Lee’s pastor took note and started bringing him along to home visits and to leadership conferences.
“I would say that’s what spearheaded this vocation or this call to ministry: encountering Jesus Christ in the Scriptures and desiring others to know the love of Jesus Christ as well,” Lee said.
At this point, he was a sophomore in high school and encountered Catholic classmates. In one class, students had to bring in something that was important to them. He brought sports gear and a Bible; a classmate brought a rosary.
He didn’t know what it was, so he did a simple Google search, where he learned that it’s a beautiful prayer used to meditate on the life of Jesus. He decided to get one.
Lee went to a local store, where he found a do-it-yourself rosary making kit and put it together.
He started to pray with it.
“Praying the rosary was a different way to encounter Jesus outside of reading the Scriptures,” he said.
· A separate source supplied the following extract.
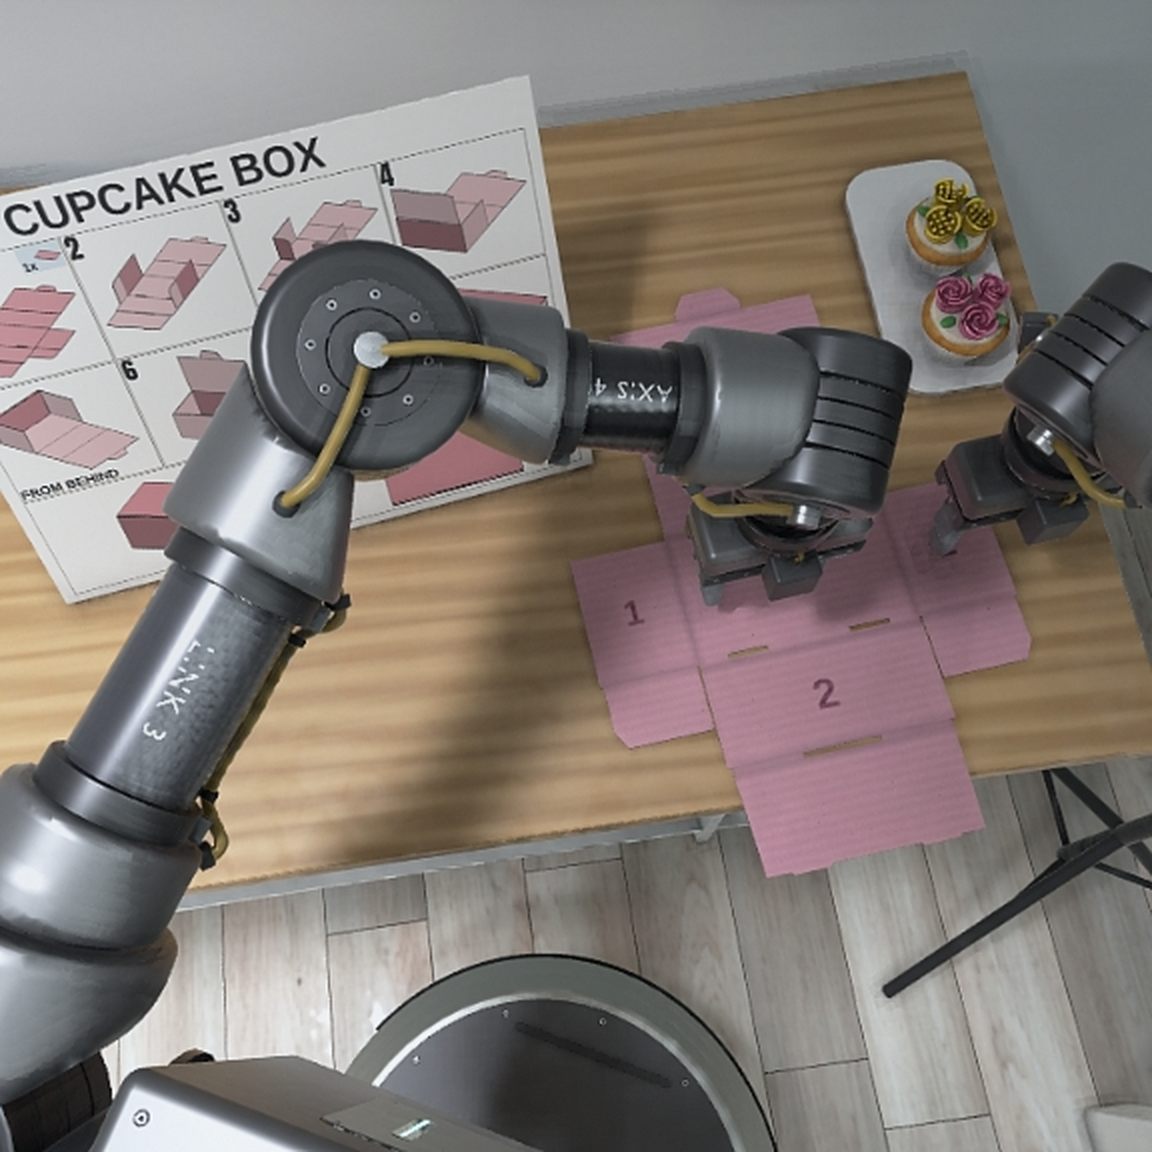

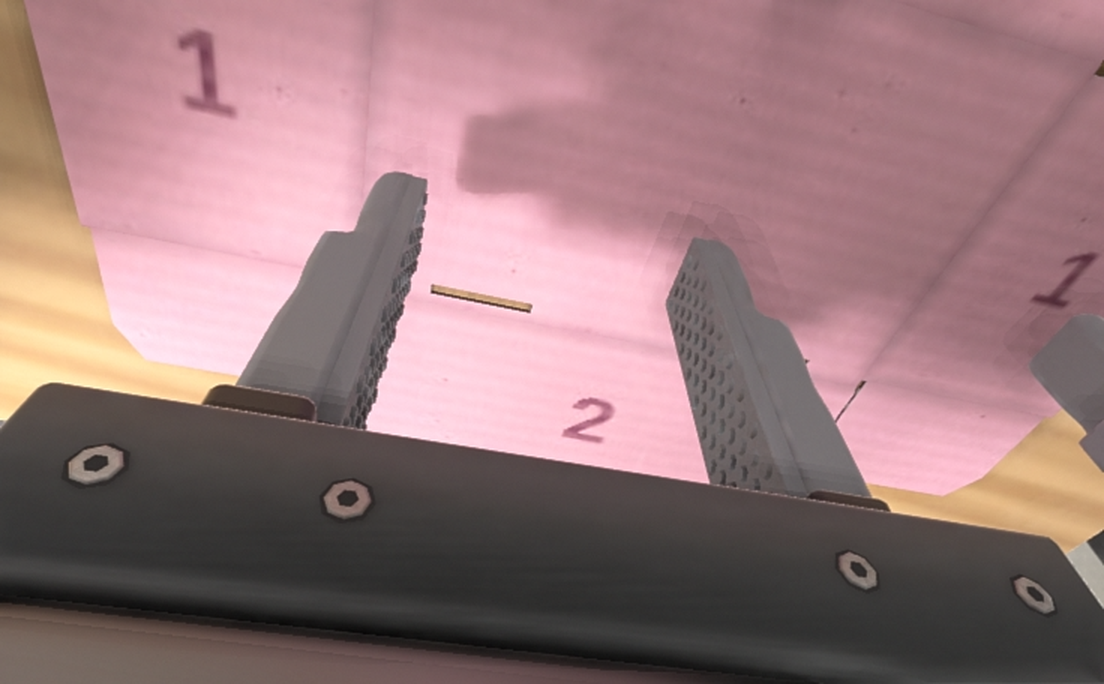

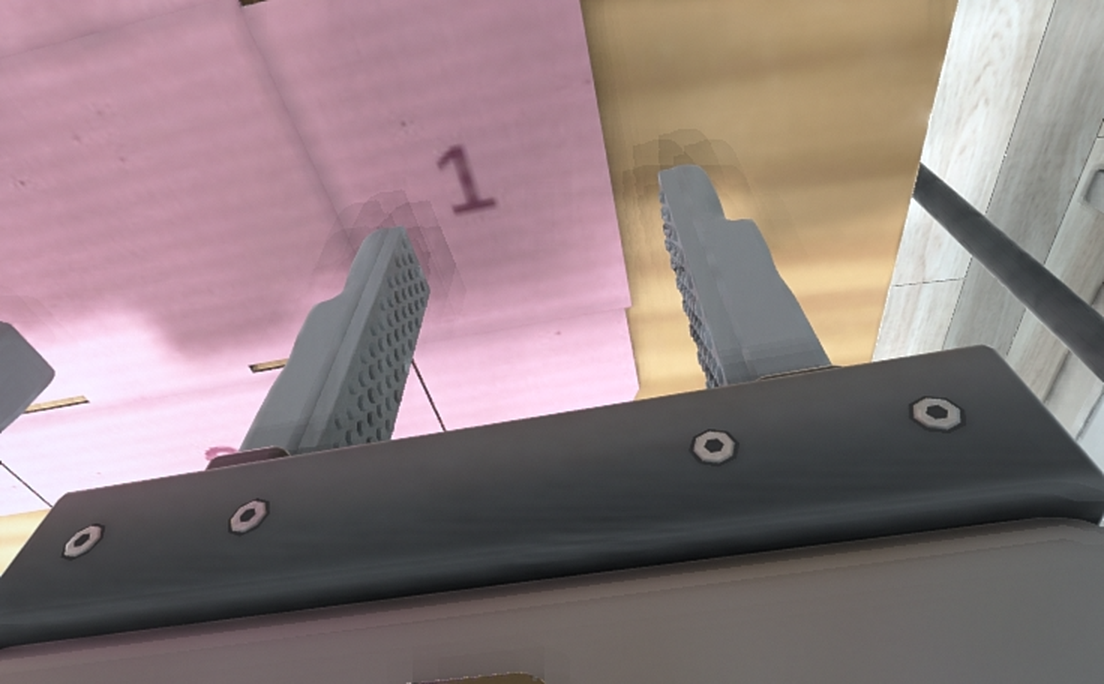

Conflict within the Methodist Church, particularly the way it votes on theological principles, prompted Lee to consider other faith traditions.
“On a whim, I wanted to check out a Catholic Mass. I would say I was a little nervous walking in. I had no idea what you do in Mass,” he said.
He was 17 at the time, sat in the back and was grateful for a couple next to him who gave him a card from the pew with responses to the prayers.
“The turning point for me at that Mass was noticing everyone kneeling during the consecration of the host and also the wine,” he said. “Something in me told me that there was something more in what I was seeing on the altar. There was something more than bread and wine there, and that’s what stirred my own heart. I think that’s when I made the connection of what I learned about the Eucharist – that it was Jesus’ body and blood – that’s when it went from my head to my heart.”
He attended Iowa State University, got involved in the local Catholic church, and continued to feel a desire to preach and teach the gospel. He entered seminary while in college, attending the St. John Vianney Seminary at University of St. Thomas in Minnesota.
After his diaconate ordination, Lee will serve in the summer at St. Michael Parish in Harlan. As a deacon, he will be able to baptize, marry, preach and preside at a funeral service. He will not be able to celebrate a Mass until his priestly ordination, which is expected in the summer of 2023.